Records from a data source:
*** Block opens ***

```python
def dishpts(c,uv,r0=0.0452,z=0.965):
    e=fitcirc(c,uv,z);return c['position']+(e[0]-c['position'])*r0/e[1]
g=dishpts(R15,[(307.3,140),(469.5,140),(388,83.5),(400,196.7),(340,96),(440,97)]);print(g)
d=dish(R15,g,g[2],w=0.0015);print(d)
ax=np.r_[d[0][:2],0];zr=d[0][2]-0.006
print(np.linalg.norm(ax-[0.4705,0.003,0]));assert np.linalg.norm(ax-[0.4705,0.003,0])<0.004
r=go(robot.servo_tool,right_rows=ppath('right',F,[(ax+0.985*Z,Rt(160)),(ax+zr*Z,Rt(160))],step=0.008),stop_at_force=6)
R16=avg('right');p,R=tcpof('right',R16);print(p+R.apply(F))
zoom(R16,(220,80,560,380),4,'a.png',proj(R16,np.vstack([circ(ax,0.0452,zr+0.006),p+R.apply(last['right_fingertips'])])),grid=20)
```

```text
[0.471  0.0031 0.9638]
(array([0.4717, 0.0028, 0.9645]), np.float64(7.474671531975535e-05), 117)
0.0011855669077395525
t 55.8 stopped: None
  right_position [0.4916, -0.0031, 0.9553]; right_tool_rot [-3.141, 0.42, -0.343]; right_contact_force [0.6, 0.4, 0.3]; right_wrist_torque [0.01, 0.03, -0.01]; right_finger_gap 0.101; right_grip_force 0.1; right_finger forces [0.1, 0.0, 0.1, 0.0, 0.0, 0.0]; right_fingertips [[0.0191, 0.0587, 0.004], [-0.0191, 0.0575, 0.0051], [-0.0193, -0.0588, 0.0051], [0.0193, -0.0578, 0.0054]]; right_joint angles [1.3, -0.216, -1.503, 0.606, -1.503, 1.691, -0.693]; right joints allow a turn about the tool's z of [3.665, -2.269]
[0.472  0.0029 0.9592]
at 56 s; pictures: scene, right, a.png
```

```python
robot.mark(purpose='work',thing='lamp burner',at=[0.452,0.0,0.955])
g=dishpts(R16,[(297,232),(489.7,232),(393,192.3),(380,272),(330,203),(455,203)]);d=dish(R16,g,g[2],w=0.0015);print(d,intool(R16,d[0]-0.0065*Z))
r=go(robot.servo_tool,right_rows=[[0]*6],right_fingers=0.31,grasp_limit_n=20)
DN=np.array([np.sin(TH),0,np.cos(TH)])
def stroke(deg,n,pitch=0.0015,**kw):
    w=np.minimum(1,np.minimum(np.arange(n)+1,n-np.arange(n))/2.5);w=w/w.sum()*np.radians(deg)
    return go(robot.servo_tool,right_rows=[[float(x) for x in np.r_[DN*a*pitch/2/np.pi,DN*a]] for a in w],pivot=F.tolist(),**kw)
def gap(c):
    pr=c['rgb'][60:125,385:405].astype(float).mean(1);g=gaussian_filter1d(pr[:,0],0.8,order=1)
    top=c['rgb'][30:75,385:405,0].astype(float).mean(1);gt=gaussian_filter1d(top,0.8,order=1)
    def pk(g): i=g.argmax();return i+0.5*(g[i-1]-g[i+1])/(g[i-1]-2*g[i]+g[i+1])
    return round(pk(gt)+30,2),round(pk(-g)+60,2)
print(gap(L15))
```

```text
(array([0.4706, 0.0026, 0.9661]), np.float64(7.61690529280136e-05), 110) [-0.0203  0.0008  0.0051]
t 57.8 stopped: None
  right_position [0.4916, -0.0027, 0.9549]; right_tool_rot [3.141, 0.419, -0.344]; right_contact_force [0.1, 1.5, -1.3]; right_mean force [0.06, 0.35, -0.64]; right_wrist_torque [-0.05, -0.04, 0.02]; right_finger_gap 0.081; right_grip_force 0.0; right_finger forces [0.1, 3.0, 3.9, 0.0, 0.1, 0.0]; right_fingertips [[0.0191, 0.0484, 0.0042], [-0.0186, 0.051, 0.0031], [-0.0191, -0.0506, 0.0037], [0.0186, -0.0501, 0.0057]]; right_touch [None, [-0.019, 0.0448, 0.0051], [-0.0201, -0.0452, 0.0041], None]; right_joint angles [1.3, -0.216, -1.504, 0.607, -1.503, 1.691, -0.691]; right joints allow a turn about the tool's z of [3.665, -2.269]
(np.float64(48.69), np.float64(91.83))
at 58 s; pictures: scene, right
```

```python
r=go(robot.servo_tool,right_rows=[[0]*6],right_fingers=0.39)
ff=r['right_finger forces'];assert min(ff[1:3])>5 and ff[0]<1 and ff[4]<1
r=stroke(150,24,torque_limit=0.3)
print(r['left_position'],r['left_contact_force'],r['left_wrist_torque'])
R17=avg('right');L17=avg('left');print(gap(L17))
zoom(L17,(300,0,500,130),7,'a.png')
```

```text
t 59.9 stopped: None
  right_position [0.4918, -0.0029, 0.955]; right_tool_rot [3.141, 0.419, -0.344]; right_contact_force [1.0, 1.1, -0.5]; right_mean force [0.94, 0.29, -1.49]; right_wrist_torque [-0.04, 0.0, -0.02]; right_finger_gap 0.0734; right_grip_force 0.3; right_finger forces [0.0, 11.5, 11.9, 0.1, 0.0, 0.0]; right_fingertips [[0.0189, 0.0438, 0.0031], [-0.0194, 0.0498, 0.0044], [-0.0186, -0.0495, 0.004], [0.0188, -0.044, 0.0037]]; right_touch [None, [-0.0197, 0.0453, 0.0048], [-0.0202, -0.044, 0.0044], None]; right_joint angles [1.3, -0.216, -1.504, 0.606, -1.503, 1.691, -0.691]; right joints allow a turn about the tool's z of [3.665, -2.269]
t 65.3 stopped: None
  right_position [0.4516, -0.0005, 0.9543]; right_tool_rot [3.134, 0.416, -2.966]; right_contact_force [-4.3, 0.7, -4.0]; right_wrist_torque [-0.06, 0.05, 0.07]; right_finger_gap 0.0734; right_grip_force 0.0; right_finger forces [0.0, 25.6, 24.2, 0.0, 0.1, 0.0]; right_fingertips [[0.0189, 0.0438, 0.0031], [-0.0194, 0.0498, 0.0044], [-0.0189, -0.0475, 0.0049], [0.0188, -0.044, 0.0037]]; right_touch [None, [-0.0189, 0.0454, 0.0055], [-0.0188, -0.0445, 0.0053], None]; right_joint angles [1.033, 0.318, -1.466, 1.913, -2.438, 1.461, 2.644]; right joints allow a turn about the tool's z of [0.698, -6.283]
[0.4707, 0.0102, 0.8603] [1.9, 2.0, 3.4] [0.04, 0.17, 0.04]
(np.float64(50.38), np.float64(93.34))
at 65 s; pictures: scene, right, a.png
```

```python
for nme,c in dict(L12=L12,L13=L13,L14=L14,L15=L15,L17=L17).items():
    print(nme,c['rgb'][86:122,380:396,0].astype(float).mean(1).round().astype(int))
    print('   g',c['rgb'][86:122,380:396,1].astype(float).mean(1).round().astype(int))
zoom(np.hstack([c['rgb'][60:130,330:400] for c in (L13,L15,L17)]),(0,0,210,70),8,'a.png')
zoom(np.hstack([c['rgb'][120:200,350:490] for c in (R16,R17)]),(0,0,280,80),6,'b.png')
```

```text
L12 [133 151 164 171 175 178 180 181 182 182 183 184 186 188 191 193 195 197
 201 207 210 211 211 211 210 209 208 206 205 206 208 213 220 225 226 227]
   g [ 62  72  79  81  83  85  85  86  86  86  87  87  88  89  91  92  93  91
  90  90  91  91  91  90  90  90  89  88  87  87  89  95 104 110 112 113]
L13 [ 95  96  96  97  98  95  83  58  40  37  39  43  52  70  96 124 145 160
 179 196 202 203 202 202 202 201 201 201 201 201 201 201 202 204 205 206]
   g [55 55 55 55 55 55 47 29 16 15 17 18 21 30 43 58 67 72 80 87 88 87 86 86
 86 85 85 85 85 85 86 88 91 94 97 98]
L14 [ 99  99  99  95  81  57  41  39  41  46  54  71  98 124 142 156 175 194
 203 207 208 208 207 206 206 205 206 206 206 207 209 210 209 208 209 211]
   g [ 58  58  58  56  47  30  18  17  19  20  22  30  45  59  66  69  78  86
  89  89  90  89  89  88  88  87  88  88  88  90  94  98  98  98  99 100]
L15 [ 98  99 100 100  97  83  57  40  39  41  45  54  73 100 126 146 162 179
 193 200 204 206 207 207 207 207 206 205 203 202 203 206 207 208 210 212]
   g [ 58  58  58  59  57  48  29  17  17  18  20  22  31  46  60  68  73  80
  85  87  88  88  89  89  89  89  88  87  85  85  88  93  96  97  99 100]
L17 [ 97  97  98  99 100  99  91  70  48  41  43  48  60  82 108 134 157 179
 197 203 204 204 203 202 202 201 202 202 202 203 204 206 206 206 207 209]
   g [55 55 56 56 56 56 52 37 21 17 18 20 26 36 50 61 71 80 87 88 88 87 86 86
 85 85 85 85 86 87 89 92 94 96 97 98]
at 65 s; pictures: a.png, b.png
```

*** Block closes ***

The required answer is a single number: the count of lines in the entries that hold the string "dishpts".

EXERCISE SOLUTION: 3